Geospatial technologies
- PRODES (Brazilian National Institute for Space Research) uses Landsat-based annual deforestation mapping — official government data
- DETER (real-time detection) provides monthly alerts enabling enforcement response
- Global Forest Watch (Hansen/UMD) provides near-real-time Landsat/Sentinel alerts at 30 m resolution
- Effectiveness: near-real-time detection is highly effective at identifying clearing events; enforcement response depends on political will and resourcing

Local/national responses
- Brazil’s PPCDAM (Action Plan for the Prevention and Control of Deforestation in the Amazon) reduced deforestation by ~70% from peak 2004 levels by 2012 through enforcement, monitoring, and economic instruments
- Municipal “green municipality” programmes
- Lula government (2023–) committed to zero deforestation by 2030 and restored enforcement

Global response: REDD+ (UN Framework on Reducing Emissions from Deforestation and Forest Degradation) — pays developing nations for verified carbon stored in standing forests; Norway–Brazil Amazon Fund (~\$1 billion pledged).
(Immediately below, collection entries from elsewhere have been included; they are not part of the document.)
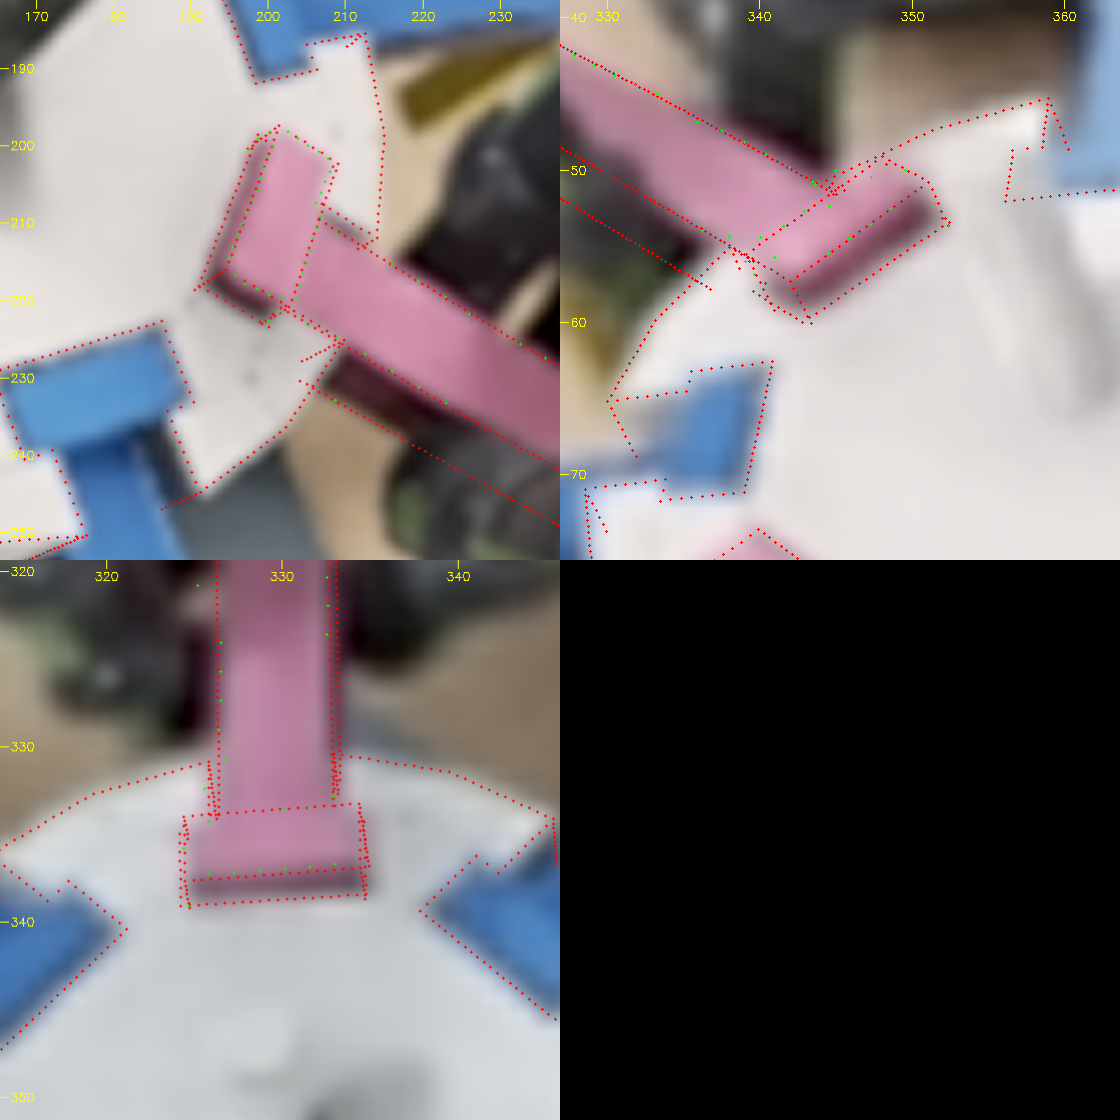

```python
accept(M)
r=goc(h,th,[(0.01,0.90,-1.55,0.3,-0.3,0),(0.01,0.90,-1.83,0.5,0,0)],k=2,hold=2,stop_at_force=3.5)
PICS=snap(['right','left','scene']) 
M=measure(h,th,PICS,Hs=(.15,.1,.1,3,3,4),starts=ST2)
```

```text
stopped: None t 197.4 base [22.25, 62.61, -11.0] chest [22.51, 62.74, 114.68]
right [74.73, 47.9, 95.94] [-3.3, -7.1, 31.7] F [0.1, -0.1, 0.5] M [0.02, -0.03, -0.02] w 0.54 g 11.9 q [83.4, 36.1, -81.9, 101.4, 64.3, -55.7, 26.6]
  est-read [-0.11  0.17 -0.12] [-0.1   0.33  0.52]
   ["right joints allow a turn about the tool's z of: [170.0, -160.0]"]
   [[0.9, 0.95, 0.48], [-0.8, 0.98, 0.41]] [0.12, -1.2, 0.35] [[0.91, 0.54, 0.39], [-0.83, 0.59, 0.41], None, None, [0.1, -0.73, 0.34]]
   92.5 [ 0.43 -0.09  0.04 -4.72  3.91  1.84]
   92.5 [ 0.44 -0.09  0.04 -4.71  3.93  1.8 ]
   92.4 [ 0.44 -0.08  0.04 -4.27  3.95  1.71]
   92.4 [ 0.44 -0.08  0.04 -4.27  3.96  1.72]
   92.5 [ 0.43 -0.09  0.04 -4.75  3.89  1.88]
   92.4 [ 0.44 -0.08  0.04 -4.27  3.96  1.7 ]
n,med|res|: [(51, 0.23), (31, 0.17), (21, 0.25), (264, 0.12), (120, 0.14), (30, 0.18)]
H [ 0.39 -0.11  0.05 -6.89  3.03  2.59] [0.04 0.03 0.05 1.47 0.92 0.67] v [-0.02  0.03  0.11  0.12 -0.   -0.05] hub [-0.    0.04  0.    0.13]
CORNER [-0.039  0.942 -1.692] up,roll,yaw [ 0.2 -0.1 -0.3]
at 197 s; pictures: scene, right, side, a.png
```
KEY TAKEAWAY: Effective case studies address location, causes, all three impact dimensions (environment, economy, society), geospatial technologies used, and responses at multiple scales. Build your own case studies using this framework.

EXAM TIP: VCAA examiners reward specificity. Name the glacier, state the deforestation rate, identify the geospatial technology by name. Vague references to “a place in South America” or “satellites” are penalised.

VCAA FOCUS: You may use any two valid locations. The case studies above are model examples. Whatever locations you study in class, ensure you can address all five dot points for each.